Can LLM-based models do model-based planning?

Link post

I recently spent a few months thinking about whether LLM-based models can do model-based planning, and wrote a ~40-page report on it: “Report on LLMs and model-based planning”. The doc is a bit rough around the edges still—most notably, the concepts of “efficient planning” and “sufficiently convoluted” tasks in section 1 are incompletely defined—but I thought I would share it in the current form, in case others could find the framework or early conclusions useful.

The summary is as follows:

In this report, I investigate the question of whether current LLM-based models have the cognitive capability of model-based planning (MBP).

As motivation, model-based planning is a frequently mentioned crux in the ongoing debate about whether LLM-based models are on track to scale to AGI. However, the debate is frequently underspecified, with different people taking e.g. “world-model” to mean different things. In this report, l first operationalize model-based planning in a way that in principle can be compared against information-processing patterns in trained LLMs, and explain why I think the operationalization may be necessary for AIs to achieve certain consequential tasks in the real world.

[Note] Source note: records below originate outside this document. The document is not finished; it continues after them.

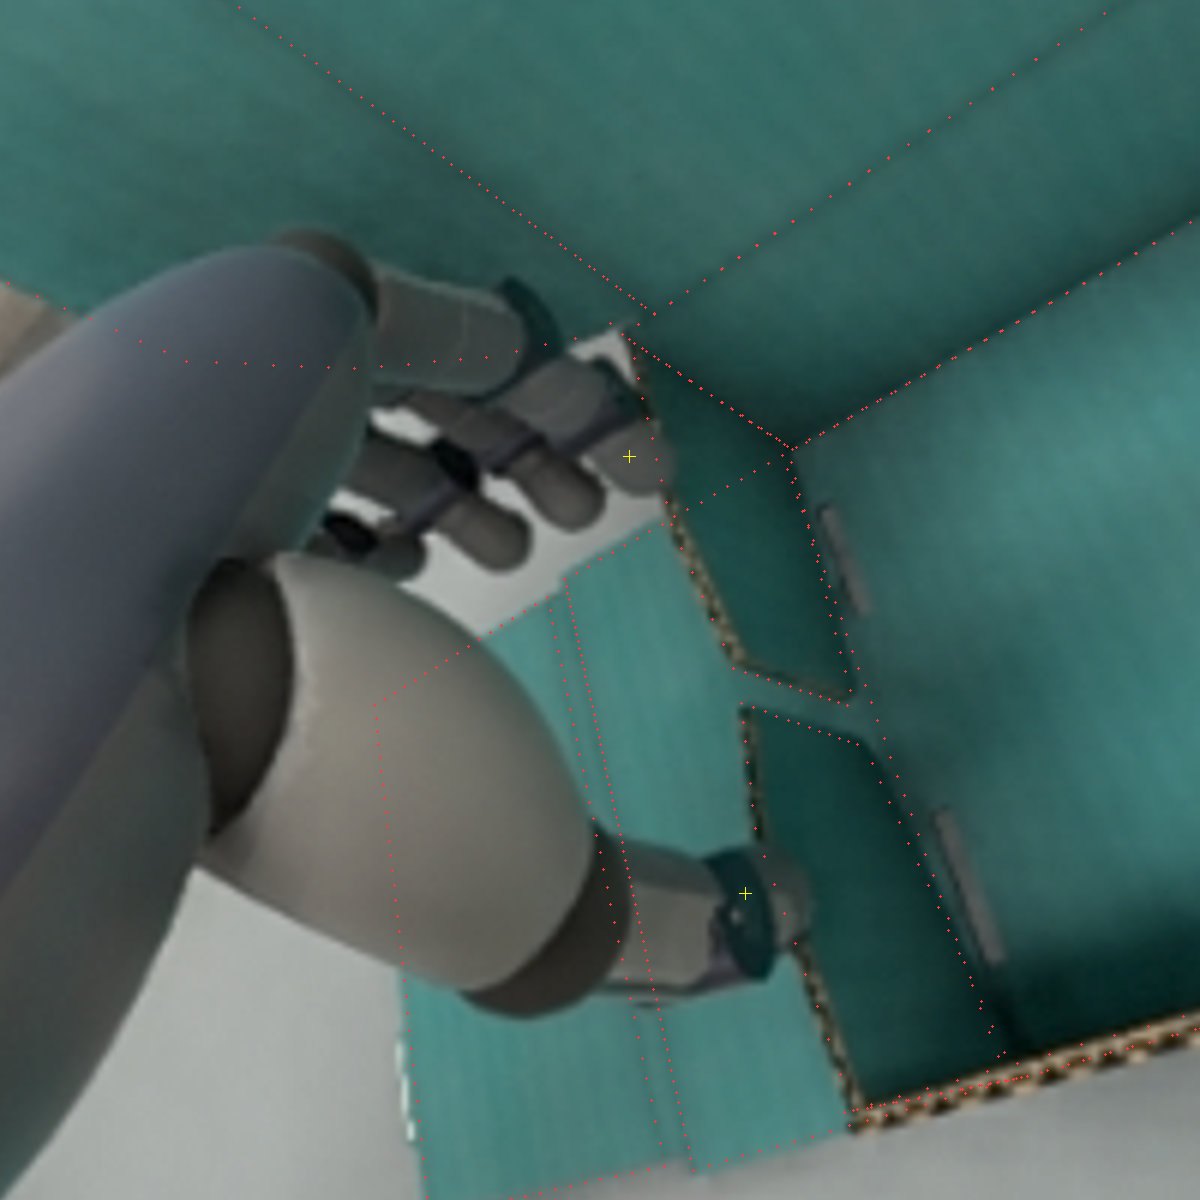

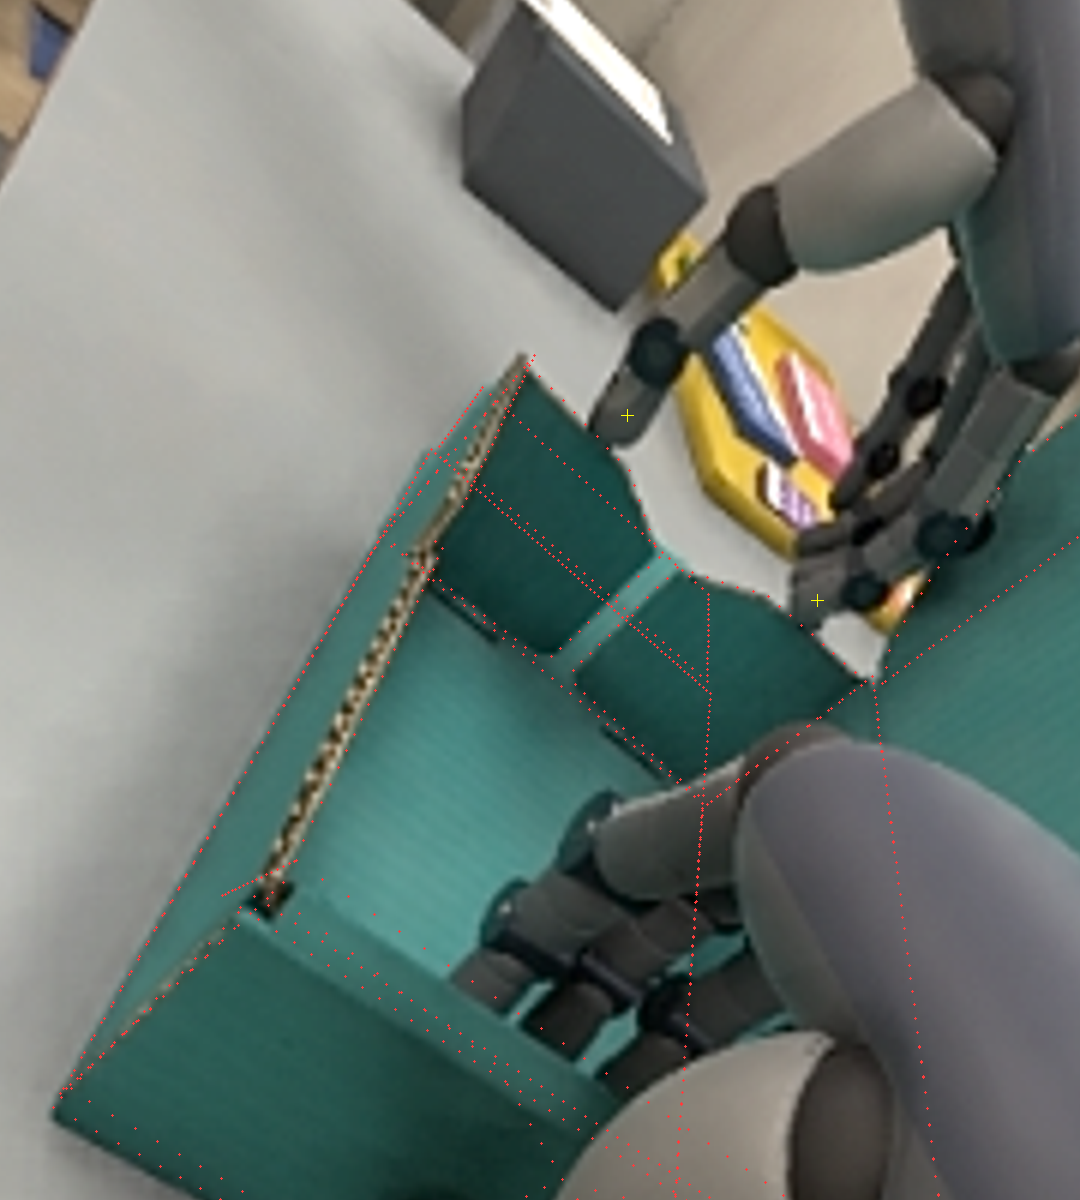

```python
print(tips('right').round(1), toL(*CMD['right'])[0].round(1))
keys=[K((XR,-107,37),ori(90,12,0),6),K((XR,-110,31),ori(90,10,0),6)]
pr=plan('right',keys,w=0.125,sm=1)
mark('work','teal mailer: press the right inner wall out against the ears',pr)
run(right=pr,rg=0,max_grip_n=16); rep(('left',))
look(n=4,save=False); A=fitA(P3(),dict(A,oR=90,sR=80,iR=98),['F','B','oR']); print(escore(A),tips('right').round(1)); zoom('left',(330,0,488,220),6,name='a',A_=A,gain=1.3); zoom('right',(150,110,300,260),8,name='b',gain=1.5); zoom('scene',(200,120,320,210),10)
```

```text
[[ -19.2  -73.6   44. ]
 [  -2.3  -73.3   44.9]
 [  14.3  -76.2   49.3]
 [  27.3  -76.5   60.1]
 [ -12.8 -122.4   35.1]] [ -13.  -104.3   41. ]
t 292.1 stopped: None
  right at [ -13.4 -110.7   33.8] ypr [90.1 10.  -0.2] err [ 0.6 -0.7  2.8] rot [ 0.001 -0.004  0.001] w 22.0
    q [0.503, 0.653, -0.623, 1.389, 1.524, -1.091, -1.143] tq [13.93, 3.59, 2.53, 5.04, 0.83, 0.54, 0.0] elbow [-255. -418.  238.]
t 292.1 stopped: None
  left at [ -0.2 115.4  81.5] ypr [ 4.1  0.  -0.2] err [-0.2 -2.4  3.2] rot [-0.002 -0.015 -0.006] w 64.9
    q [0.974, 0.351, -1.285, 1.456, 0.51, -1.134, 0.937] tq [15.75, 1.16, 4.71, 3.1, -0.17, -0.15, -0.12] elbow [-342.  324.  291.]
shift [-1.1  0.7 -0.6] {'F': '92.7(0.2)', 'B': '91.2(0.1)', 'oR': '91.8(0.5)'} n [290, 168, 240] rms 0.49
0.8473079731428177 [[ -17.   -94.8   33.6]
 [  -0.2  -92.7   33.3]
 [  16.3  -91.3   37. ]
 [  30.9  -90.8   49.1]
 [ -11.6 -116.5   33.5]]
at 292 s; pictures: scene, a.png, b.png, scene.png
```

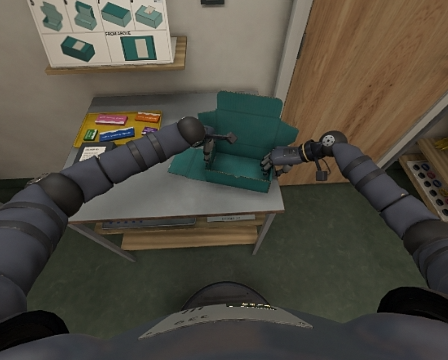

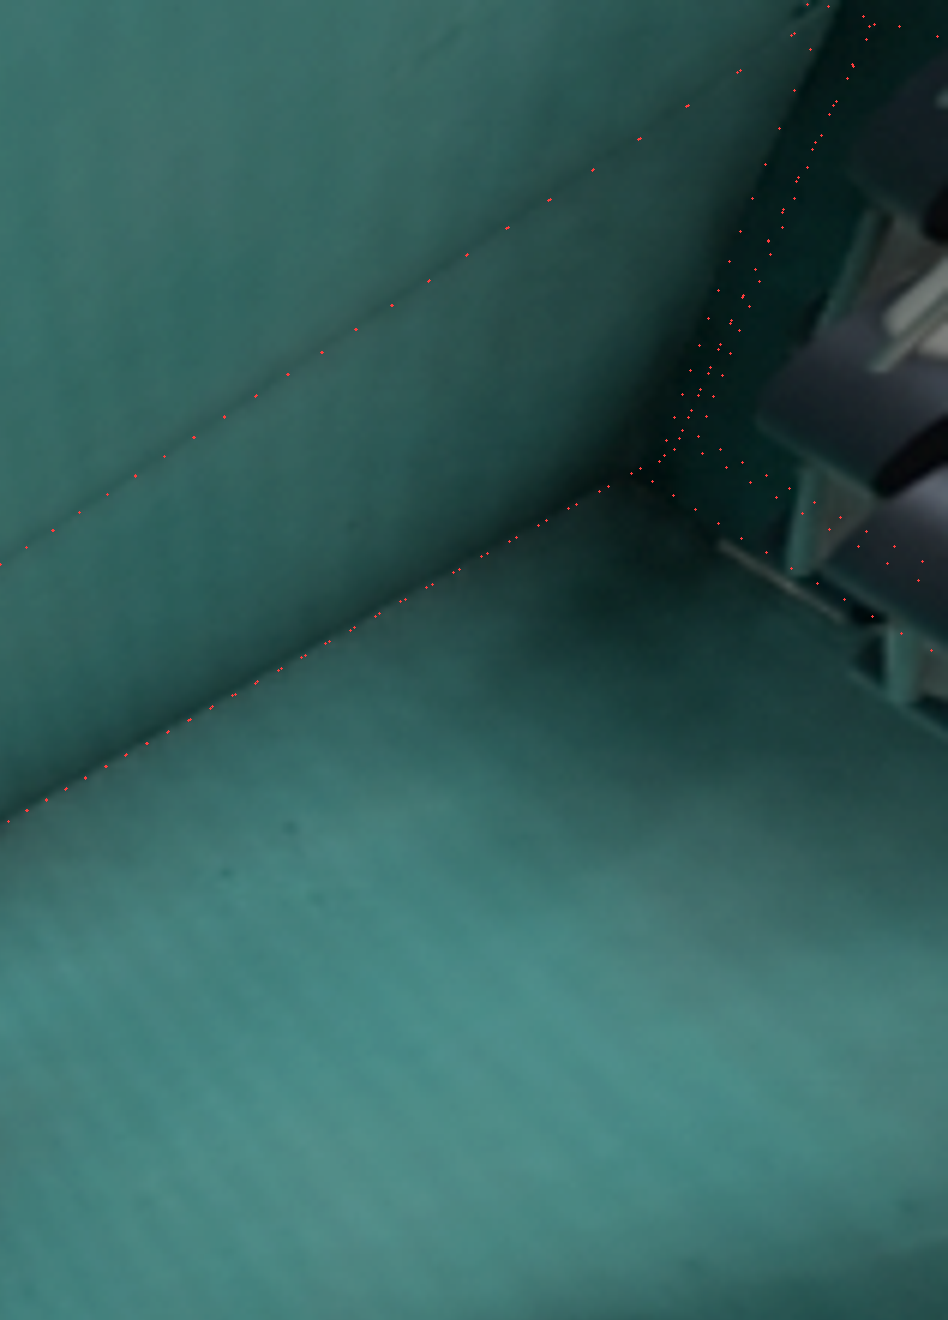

I then explore whether current LLM-based models can do it, based mainly on their performance on related benchmarks.

My main findings are that

  • Whether or not LLM-based models can do model-based planning may be bottlenecked by the complexity of the states required by the world-model: in particular whether or not they can be compressed into a compact representation in token form.

  • Current “pure LLMs” through GPT-4 probably cannot do model-based planning as defined here for a nontrivial number of planning steps, over world-models with even very simple states, based on their performance on existing benchmarks.

  • Current reasoning models through o1 probably cannot do model-based planning as defined here for a nontrivial number of planning steps, over world-models with relatively simple states, based on their preliminary performance on existing benchmarks.

  • Existing benchmarks may imperfectly track model-based planning under this operationalization, and I suggest an idea for a new benchmark to fill in the gaps.

  • Looking ahead, I think LLM-based architectures at scale could plausibly support model-based planning inefficiently, with one potential bottleneck being a potential need to encode intermediate states in the chain of thought. The main open questions are whether they could support efficient forms of model-based planning, and to what extent non-token state representations and efficient planning algorithms are needed to achieve consequential tasks in the real world.

This report is organized as follows.

In section 1, I define and motivate the notion of model-based planning that I’ll use in the report.

In section 2, I review the LLM-based architectures that I’ll consider.

In section 3, I review the strategies with which we can try to get insight into whether current models and/​or their architectures at scale can do model-based planning.

In section 4, I discuss whether current LLM-based models can do model-based planning over world-models with relatively simple states, based mostly on collecting results from existing benchmarks.

In section 5, I discuss ideas for future work.